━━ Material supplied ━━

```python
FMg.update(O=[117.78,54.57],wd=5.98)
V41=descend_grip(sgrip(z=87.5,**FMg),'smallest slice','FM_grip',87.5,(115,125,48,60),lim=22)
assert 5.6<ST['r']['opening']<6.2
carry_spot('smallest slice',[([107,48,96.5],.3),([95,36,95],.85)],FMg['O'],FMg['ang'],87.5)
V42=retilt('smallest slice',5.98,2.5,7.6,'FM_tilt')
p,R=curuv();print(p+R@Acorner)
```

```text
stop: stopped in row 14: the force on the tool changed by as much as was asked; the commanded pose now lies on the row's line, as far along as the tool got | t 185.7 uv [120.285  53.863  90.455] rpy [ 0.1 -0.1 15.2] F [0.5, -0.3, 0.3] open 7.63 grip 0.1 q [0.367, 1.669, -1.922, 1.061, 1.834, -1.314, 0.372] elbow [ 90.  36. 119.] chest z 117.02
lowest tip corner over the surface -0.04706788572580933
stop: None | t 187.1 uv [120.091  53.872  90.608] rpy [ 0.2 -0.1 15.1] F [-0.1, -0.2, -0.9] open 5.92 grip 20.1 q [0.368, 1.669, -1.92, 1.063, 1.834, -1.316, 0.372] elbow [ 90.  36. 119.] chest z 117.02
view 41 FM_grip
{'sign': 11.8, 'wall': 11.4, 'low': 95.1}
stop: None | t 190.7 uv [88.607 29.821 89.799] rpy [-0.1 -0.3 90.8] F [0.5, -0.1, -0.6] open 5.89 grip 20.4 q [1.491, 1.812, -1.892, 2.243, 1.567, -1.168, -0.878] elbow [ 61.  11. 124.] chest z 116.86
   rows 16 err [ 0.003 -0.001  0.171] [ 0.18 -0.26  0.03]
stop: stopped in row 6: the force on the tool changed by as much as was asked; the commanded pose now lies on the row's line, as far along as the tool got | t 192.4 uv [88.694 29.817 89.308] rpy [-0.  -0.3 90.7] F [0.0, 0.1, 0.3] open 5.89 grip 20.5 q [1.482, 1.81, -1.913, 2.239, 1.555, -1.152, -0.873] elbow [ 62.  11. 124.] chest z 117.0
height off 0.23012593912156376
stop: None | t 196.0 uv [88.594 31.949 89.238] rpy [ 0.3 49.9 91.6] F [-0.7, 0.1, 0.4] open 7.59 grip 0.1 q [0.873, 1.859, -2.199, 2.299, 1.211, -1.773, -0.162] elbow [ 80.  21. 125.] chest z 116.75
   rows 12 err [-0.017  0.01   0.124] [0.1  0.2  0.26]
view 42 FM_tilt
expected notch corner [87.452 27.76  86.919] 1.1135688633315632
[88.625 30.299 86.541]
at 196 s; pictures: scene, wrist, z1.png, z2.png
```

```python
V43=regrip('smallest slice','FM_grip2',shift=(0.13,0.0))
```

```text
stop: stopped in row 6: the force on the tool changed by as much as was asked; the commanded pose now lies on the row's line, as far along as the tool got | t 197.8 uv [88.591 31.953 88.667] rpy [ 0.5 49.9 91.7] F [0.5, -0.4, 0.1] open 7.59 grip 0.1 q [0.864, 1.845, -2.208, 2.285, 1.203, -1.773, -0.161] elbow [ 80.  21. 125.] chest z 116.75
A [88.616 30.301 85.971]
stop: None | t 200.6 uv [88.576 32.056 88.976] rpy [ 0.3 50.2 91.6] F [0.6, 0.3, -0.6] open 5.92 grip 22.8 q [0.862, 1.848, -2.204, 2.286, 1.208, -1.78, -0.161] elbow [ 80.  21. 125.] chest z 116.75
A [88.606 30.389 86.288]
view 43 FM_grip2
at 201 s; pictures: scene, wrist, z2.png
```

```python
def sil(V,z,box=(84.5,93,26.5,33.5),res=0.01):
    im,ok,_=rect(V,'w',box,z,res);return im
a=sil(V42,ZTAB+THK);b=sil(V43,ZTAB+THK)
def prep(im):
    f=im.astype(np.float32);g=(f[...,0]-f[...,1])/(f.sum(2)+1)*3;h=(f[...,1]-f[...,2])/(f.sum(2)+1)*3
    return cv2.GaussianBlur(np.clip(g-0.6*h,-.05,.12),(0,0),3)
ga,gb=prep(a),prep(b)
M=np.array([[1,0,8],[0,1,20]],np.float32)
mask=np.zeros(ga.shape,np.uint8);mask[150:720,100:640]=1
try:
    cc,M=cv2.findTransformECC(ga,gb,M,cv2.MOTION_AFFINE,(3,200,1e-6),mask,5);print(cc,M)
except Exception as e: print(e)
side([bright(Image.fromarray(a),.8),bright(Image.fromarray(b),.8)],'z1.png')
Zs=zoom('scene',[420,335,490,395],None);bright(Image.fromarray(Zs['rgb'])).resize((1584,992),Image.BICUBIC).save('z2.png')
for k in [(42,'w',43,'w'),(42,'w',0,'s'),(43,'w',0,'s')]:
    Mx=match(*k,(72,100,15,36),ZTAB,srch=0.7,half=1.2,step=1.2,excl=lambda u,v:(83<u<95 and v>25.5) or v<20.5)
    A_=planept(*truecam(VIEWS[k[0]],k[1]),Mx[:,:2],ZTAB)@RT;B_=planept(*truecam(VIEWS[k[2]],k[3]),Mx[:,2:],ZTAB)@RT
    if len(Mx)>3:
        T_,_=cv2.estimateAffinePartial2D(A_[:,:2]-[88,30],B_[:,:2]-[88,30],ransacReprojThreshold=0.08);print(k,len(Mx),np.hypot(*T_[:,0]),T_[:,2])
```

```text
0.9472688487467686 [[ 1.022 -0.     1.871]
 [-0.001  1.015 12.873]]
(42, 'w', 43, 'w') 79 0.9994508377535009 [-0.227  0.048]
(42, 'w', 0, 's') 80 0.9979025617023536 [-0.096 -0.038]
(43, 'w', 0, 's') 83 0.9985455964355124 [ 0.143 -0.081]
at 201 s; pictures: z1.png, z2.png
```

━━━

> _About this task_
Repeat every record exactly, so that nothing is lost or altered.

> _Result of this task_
```python
FMg.update(O=[117.78,54.57],wd=5.98)
V41=descend_grip(sgrip(z=87.5,**FMg),'smallest slice','FM_grip',87.5,(115,125,48,60),lim=22)
assert 5.6<ST['r']['opening']<6.2
carry_spot('smallest slice',[([107,48,96.5],.3),([95,36,95],.85)],FMg['O'],FMg['ang'],87.5)
V42=retilt('smallest slice',5.98,2.5,7.6,'FM_tilt')
p,R=curuv();print(p+R@Acorner)
```

```text
stop: stopped in row 14: the force on the tool changed by as much as was asked; the commanded pose now lies on the row's line, as far along as the tool got | t 185.7 uv [120.285  53.863  90.455] rpy [ 0.1 -0.1 15.2] F [0.5, -0.3, 0.3] open 7.63 grip 0.1 q [0.367, 1.669, -1.922, 1.061, 1.834, -1.314, 0.372] elbow [ 90.  36. 119.] chest z 117.02
lowest tip corner over the surface -0.04706788572580933
stop: None | t 187.1 uv [120.091  53.872  90.608] rpy [ 0.2 -0.1 15.1] F [-0.1, -0.2, -0.9] open 5.92 grip 20.1 q [0.368, 1.669, -1.92, 1.063, 1.834, -1.316, 0.372] elbow [ 90.  36. 119.] chest z 117.02
view 41 FM_grip
{'sign': 11.8, 'wall': 11.4, 'low': 95.1}
stop: None | t 190.7 uv [88.607 29.821 89.799] rpy [-0.1 -0.3 90.8] F [0.5, -0.1, -0.6] open 5.89 grip 20.4 q [1.491, 1.812, -1.892, 2.243, 1.567, -1.168, -0.878] elbow [ 61.  11. 124.] chest z 116.86
   rows 16 err [ 0.003 -0.001  0.171] [ 0.18 -0.26  0.03]
stop: stopped in row 6: the force on the tool changed by as much as was asked; the commanded pose now lies on the row's line, as far along as the tool got | t 192.4 uv [88.694 29.817 89.308] rpy [-0.  -0.3 90.7] F [0.0, 0.1, 0.3] open 5.89 grip 20.5 q [1.482, 1.81, -1.913, 2.239, 1.555, -1.152, -0.873] elbow [ 62.  11. 124.] chest z 117.0
height off 0.23012593912156376
stop: None | t 196.0 uv [88.594 31.949 89.238] rpy [ 0.3 49.9 91.6] F [-0.7, 0.1, 0.4] open 7.59 grip 0.1 q [0.873, 1.859, -2.199, 2.299, 1.211, -1.773, -0.162] elbow [ 80.  21. 125.] chest z 116.75
   rows 12 err [-0.017  0.01   0.124] [0.1  0.2  0.26]
view 42 FM_tilt
expected notch corner [87.452 27.76  86.919] 1.1135688633315632
[88.625 30.299 86.541]
at 196 s; pictures: scene, wrist, z1.png, z2.png
```

```python
V43=regrip('smallest slice','FM_grip2',shift=(0.13,0.0))
```

```text
stop: stopped in row 6: the force on the tool changed by as much as was asked; the commanded pose now lies on the row's line, as far along as the tool got | t 197.8 uv [88.591 31.953 88.667] rpy [ 0.5 49.9 91.7] F [0.5, -0.4, 0.1] open 7.59 grip 0.1 q [0.864, 1.845, -2.208, 2.285, 1.203, -1.773, -0.161] elbow [ 80.  21. 125.] chest z 116.75
A [88.616 30.301 85.971]
stop: None | t 200.6 uv [88.576 32.056 88.976] rpy [ 0.3 50.2 91.6] F [0.6, 0.3, -0.6] open 5.92 grip 22.8 q [0.862, 1.848, -2.204, 2.286, 1.208, -1.78, -0.161] elbow [ 80.  21. 125.] chest z 116.75
A [88.606 30.389 86.288]
view 43 FM_grip2
at 201 s; pictures: scene, wrist, z2.png
```

```python
def sil(V,z,box=(84.5,93,26.5,33.5),res=0.01):
    im,ok,_=rect(V,'w',box,z,res);return im
a=sil(V42,ZTAB+THK);b=sil(V43,ZTAB+THK)
def prep(im):
    f=im.astype(np.float32);g=(f[...,0]-f[...,1])/(f.sum(2)+1)*3;h=(f[...,1]-f[...,2])/(f.sum(2)+1)*3
    return cv2.GaussianBlur(np.clip(g-0.6*h,-.05,.12),(0,0),3)
ga,gb=prep(a),prep(b)
M=np.array([[1,0,8],[0,1,20]],np.float32)
mask=np.zeros(ga.shape,np.uint8);mask[150:720,100:640]=1
try:
    cc,M=cv2.findTransformECC(ga,gb,M,cv2.MOTION_AFFINE,(3,200,1e-6),mask,5);print(cc,M)
except Exception as e: print(e)
side([bright(Image.fromarray(a),.8),bright(Image.fromarray(b),.8)],'z1.png')
Zs=zoom('scene',[420,335,490,395],None);bright(Image.fromarray(Zs['rgb'])).resize((1584,992),Image.BICUBIC).save('z2.png')
for k in [(42,'w',43,'w'),(42,'w',0,'s'),(43,'w',0,'s')]:
    Mx=match(*k,(72,100,15,36),ZTAB,srch=0.7,half=1.2,step=1.2,excl=lambda u,v:(83<u<95 and v>25.5) or v<20.5)
    A_=planept(*truecam(VIEWS[k[0]],k[1]),Mx[:,:2],ZTAB)@RT;B_=planept(*truecam(VIEWS[k[2]],k[3]),Mx[:,2:],ZTAB)@RT
    if len(Mx)>3:
        T_,_=cv2.estimateAffinePartial2D(A_[:,:2]-[88,30],B_[:,:2]-[88,30],ransacReprojThreshold=0.08);print(k,len(Mx),np.hypot(*T_[:,0]),T_[:,2])
```

```text
0.9472688487467686 [[ 1.022 -0.     1.871]
 [-0.001  1.015 12.873]]
(42, 'w', 43, 'w') 79 0.9994508377535009 [-0.227  0.048]
(42, 'w', 0, 's') 80 0.9979025617023536 [-0.096 -0.038]
(43, 'w', 0, 's') 83 0.9985455964355124 [ 0.143 -0.081]
at 201 s; pictures: z1.png, z2.png
```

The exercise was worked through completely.